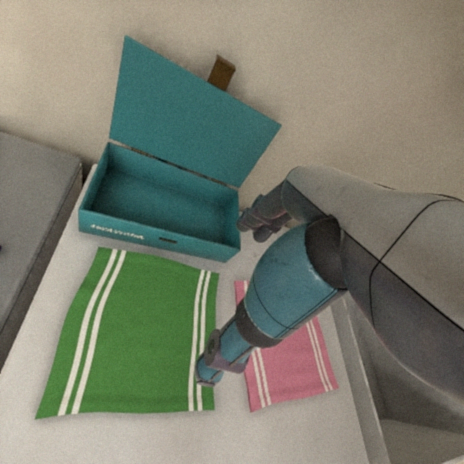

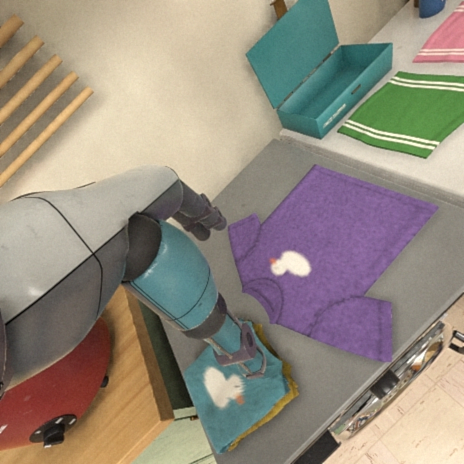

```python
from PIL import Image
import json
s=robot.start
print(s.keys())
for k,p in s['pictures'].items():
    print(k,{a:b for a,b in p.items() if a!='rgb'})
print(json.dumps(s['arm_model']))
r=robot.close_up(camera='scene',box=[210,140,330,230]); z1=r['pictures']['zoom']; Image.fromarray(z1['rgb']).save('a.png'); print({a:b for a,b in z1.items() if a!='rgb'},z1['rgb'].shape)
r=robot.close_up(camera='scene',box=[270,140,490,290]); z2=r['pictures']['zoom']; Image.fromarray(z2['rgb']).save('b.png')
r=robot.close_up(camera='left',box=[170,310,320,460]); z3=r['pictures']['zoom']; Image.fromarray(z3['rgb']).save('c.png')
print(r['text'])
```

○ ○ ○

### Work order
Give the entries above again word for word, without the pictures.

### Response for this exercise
```python
from PIL import Image
import json
s=robot.start
print(s.keys())
for k,p in s['pictures'].items():
    print(k,{a:b for a,b in p.items() if a!='rgb'})
print(json.dumps(s['arm_model']))
r=robot.close_up(camera='scene',box=[210,140,330,230]); z1=r['pictures']['zoom']; Image.fromarray(z1['rgb']).save('a.png'); print({a:b for a,b in z1.items() if a!='rgb'},z1['rgb'].shape)
r=robot.close_up(camera='scene',box=[270,140,490,290]); z2=r['pictures']['zoom']; Image.fromarray(z2['rgb']).save('b.png')
r=robot.close_up(camera='left',box=[170,310,320,460]); z3=r['pictures']['zoom']; Image.fromarray(z3['rgb']).save('c.png')
print(r['text'])
```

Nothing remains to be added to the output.